The owner's manual states that the front and rear diff fluids should be inspected every 30K. "Severe service" calls for it to be replaced every 30K IIRC.
The Mazda 6 is more in the same class as the Legacy, instead of the Impreza.
-Dennis
Definitely, definitely, put it in! It is the best insurance protection you can give a high-performance turbo motor.
It has soooooooo many advantages over conventional oil it would take us all day to discuss, so many in fact, that I tell guys they are crazy to even think about using conventional oil after investing $25,000 in their Rexes.
But let's not go into all that here. There are many posts all over the place in Edmunds that demonstrate what great stuff it is, and it sounds like you are already knowledgable about its benefits.
Hope you enjoy it here and we'll try not to drive you completely crazy! ;-)
During my test drive, I has to make a 90 degree left turn, then accelerate up a ramp to merge with high speed traffic. So I punched it, while turning, and found that Mazda did not break the laws of physics. ;-)
I had to wrestle the steering wheel to keep it on the road. The thing tugged worse than any car I've driven except the Altima, which was even worse. I had tires chirping even on the 2nd shift.
That I found the limitations on a 5 minute test drive says a lot. The WRX has no such limitations, AWD rules!

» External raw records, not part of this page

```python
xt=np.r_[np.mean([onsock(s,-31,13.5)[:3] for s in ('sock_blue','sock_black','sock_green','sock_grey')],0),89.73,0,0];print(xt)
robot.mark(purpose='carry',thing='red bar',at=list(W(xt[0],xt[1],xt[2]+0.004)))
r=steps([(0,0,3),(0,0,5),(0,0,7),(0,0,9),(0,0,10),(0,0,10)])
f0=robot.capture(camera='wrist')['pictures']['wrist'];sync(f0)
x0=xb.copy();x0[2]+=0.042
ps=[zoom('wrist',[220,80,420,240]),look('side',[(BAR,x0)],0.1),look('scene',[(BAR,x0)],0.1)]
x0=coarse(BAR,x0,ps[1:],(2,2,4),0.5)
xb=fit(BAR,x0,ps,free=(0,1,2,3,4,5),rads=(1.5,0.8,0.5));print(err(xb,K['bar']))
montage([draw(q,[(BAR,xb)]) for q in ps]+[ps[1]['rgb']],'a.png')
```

I did like the space, though there is no toe space under the front seat, a big no-no. That makes the back seat not-so comfy for adults. My other complaint was the mirrors do not break away. How long before those break in a parking lot? Other drivers, not you.
Likes? Styling, front room, dash layout, styling. Did I say that twice? It's very handsome.
Warranty is just 3/50 vs. 5/60 for the WRX powertrain, and it's a version 1.0 with a Ford block. Hmm, I'd wait until it proves itself.